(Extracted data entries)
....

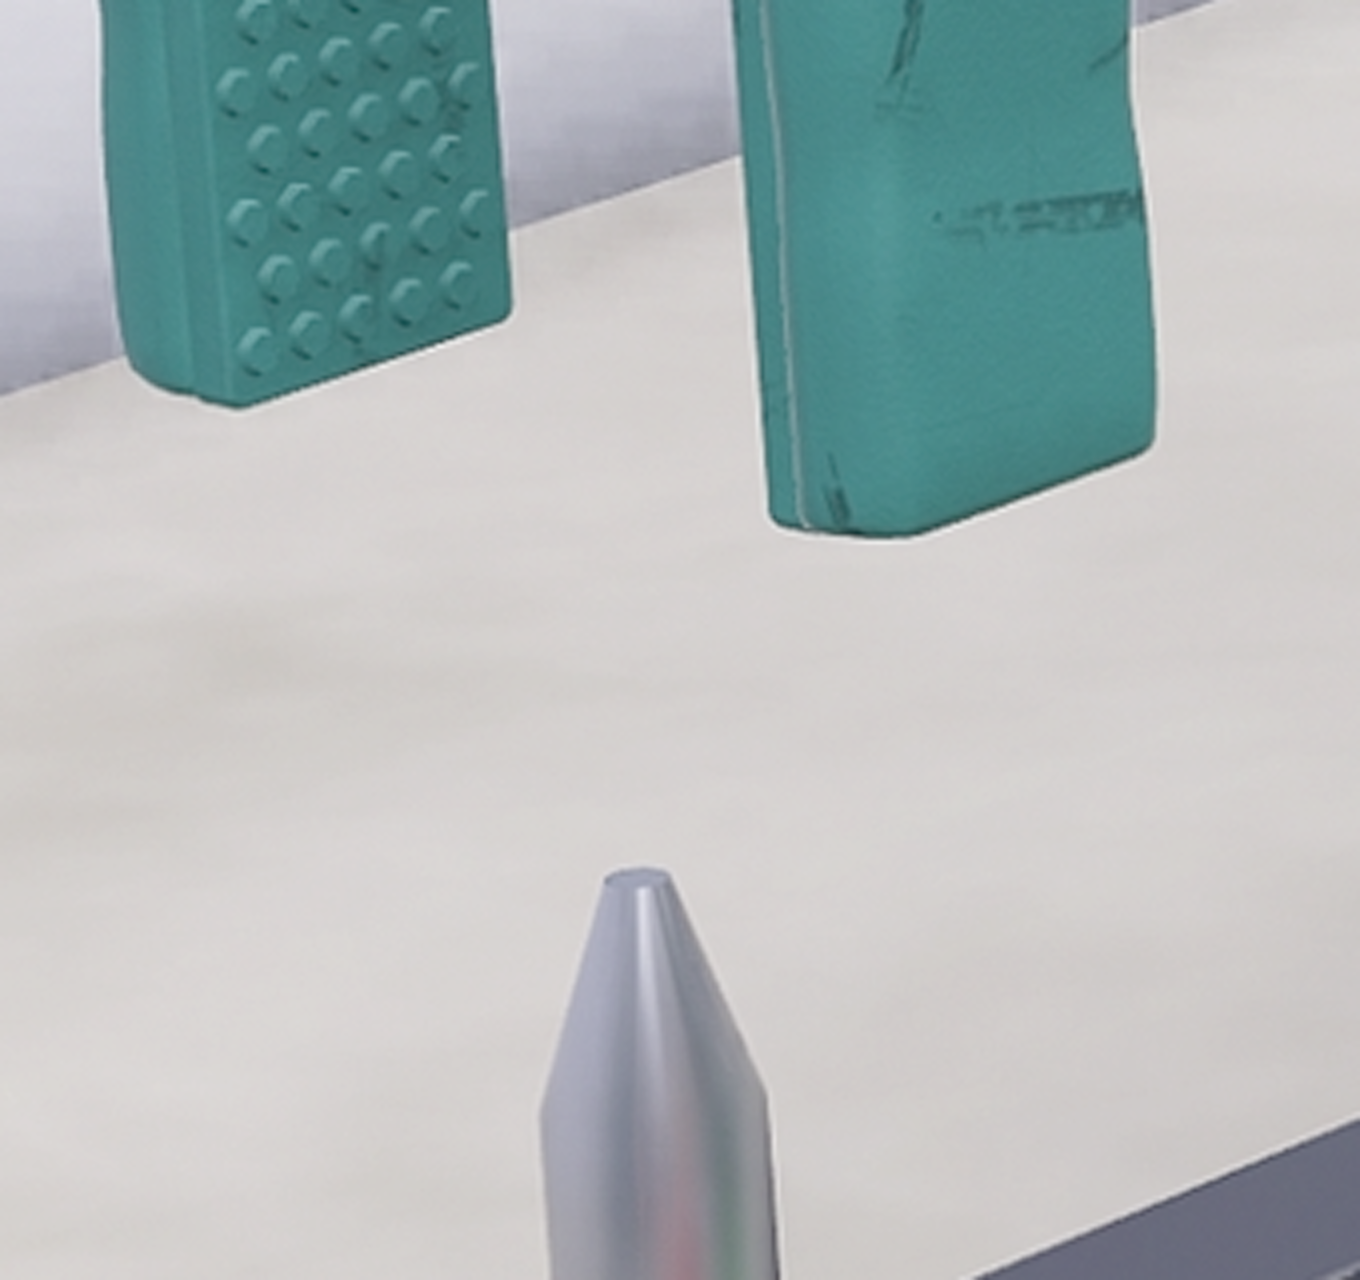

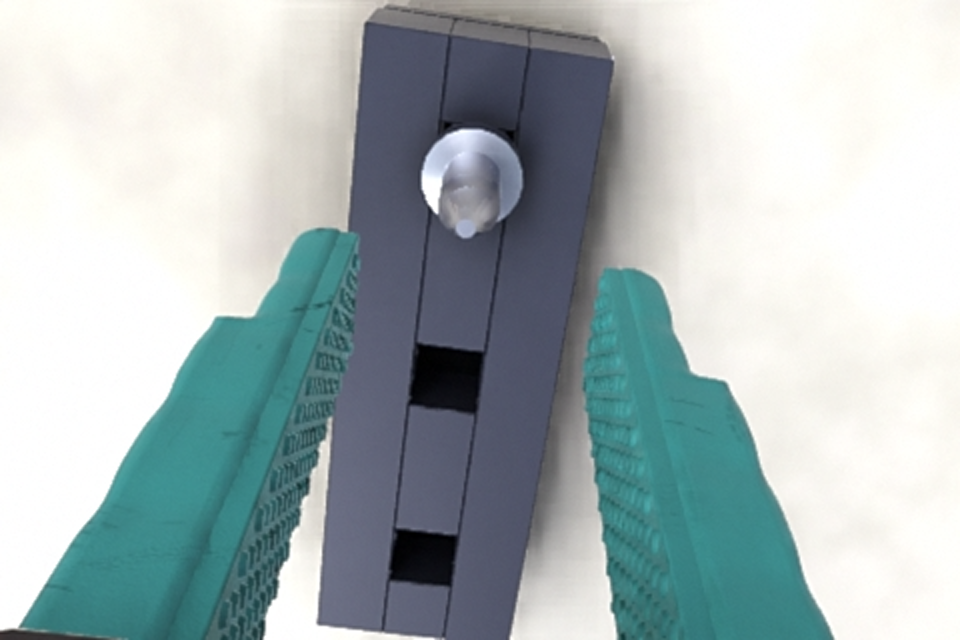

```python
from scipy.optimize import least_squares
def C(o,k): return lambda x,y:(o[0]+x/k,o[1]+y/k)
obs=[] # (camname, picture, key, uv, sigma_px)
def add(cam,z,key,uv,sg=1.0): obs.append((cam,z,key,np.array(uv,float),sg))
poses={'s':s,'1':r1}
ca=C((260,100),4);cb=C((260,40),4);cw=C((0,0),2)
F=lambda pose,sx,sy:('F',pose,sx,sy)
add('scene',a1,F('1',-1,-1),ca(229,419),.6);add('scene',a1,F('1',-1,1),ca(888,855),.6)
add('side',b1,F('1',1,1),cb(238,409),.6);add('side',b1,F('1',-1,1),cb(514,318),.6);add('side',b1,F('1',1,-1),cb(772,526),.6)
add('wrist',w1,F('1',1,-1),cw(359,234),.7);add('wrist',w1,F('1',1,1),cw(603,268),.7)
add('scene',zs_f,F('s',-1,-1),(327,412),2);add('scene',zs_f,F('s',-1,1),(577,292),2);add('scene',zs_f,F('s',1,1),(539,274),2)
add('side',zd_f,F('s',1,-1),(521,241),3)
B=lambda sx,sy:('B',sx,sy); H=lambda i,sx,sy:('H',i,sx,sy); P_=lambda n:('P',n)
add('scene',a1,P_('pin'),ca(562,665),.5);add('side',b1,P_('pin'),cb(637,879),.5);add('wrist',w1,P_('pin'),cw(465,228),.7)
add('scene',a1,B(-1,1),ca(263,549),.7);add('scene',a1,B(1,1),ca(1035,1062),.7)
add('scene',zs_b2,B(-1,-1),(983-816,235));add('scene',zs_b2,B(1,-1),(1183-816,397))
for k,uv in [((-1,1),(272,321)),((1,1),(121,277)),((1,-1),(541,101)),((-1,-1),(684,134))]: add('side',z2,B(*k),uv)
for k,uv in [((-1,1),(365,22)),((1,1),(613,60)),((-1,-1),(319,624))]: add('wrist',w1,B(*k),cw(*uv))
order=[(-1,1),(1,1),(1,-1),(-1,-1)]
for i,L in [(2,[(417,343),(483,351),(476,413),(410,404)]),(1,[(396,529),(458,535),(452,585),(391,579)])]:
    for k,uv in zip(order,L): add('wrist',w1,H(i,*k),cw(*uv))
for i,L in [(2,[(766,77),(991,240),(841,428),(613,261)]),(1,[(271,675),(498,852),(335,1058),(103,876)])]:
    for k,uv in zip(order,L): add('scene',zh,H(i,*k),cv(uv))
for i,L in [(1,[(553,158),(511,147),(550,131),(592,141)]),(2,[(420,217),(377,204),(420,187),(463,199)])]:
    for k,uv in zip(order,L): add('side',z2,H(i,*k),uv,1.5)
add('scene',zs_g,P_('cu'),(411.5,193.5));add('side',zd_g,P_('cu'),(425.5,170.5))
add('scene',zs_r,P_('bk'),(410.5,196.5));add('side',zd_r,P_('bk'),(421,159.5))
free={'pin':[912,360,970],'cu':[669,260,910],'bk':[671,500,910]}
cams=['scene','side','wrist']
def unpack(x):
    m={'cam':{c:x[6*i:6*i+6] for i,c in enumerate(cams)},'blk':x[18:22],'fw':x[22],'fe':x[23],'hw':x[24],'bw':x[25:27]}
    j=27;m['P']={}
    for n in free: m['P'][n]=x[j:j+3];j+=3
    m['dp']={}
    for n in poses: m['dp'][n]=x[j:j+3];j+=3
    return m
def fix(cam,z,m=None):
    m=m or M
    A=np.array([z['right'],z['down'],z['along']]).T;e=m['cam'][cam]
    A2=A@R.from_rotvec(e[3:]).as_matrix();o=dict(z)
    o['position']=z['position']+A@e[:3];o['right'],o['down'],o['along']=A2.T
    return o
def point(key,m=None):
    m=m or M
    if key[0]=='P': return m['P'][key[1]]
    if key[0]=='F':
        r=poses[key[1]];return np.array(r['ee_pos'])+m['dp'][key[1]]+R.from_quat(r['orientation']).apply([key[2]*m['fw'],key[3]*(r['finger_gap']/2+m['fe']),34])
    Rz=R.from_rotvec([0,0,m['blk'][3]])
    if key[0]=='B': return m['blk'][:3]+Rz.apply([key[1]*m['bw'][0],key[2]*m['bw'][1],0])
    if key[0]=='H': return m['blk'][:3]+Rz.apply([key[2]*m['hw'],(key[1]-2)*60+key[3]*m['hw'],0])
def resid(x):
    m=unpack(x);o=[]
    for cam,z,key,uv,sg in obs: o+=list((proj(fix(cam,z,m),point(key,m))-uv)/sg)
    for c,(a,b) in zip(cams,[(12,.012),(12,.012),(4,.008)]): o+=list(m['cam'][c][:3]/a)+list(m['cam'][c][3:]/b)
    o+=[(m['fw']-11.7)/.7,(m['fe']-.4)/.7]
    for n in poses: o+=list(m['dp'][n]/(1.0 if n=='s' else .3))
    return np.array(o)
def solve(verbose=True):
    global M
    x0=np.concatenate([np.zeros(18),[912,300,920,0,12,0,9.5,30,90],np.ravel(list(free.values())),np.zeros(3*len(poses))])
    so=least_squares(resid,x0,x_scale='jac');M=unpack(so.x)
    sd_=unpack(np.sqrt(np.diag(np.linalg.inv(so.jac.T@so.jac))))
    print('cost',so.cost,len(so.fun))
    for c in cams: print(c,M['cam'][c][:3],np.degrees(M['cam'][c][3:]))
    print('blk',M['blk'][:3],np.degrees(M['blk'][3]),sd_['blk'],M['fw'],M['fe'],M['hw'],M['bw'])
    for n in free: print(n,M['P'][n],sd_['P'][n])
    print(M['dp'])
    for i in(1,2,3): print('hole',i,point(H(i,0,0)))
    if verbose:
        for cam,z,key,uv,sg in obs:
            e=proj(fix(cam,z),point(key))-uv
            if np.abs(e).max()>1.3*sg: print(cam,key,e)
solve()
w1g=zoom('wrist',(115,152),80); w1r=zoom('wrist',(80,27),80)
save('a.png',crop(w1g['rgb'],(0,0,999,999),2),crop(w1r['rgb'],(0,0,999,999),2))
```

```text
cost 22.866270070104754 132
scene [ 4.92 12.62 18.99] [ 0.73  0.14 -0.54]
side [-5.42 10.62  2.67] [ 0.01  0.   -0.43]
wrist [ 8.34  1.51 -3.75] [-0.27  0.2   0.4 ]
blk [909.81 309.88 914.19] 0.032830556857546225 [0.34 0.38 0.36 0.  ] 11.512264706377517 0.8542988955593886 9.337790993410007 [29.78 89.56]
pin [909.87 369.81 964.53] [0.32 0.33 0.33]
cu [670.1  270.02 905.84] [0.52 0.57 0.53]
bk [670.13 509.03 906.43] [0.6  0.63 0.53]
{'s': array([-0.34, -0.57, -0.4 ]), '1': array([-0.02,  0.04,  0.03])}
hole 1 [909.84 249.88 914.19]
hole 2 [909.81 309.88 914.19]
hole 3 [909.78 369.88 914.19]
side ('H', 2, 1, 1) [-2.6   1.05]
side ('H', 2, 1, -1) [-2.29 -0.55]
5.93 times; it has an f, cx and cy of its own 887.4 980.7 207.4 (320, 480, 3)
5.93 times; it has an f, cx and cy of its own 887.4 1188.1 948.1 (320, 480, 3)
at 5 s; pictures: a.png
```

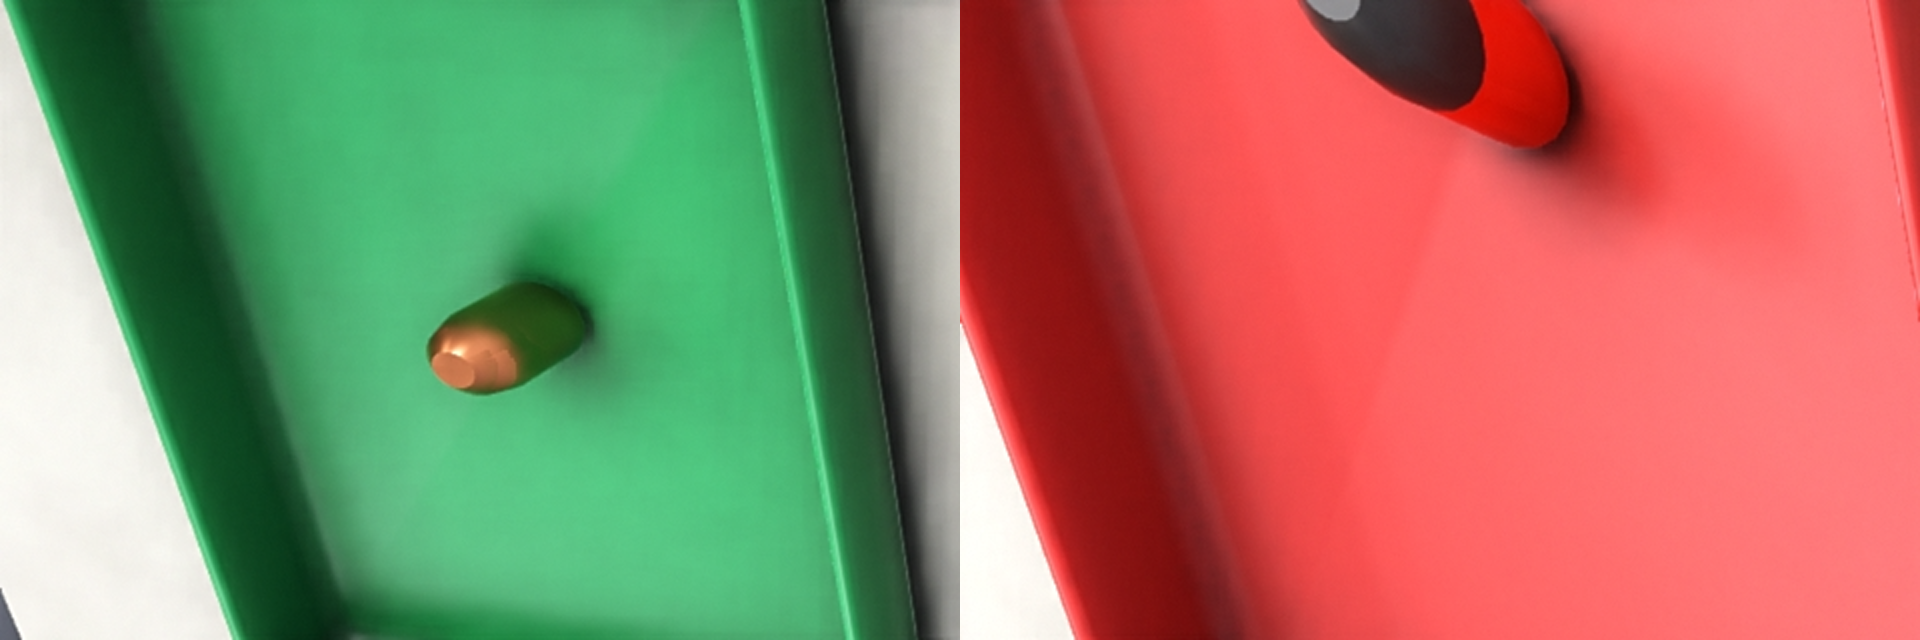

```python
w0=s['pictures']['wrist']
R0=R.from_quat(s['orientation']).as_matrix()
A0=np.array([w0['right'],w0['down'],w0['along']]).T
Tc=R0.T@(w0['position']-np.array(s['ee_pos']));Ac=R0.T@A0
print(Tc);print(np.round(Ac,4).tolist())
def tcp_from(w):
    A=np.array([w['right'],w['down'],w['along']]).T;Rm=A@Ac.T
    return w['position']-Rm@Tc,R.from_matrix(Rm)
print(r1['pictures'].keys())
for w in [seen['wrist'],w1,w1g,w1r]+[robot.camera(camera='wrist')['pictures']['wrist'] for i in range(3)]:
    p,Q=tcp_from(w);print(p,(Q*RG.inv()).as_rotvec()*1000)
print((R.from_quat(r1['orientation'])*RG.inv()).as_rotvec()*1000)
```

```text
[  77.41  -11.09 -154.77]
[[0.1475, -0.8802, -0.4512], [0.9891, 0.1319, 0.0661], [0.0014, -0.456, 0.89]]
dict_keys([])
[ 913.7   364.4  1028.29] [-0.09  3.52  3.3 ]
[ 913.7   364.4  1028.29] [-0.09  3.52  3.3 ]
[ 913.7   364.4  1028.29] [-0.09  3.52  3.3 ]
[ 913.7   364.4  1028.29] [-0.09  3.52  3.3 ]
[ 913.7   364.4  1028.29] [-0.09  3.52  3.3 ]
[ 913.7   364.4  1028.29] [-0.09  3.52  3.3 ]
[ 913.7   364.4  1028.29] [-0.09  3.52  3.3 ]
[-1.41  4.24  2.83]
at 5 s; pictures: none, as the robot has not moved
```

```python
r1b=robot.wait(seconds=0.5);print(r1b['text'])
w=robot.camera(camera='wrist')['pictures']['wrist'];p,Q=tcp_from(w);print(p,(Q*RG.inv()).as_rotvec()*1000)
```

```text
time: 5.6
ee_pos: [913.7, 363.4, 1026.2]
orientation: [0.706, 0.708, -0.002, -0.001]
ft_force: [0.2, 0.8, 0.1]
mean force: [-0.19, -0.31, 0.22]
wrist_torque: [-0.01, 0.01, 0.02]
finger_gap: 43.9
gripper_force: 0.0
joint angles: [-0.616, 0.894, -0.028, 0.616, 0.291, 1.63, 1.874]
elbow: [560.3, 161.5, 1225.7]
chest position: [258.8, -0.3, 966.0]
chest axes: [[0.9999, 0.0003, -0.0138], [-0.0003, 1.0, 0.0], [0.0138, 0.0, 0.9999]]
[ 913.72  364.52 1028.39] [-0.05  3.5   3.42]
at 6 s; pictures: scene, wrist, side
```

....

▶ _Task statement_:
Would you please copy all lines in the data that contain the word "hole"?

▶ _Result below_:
    for i in(1,2,3): print('hole',i,point(H(i,0,0)))
hole 1 [909.84 249.88 914.19]
hole 2 [909.81 309.88 914.19]
hole 3 [909.78 369.88 914.19]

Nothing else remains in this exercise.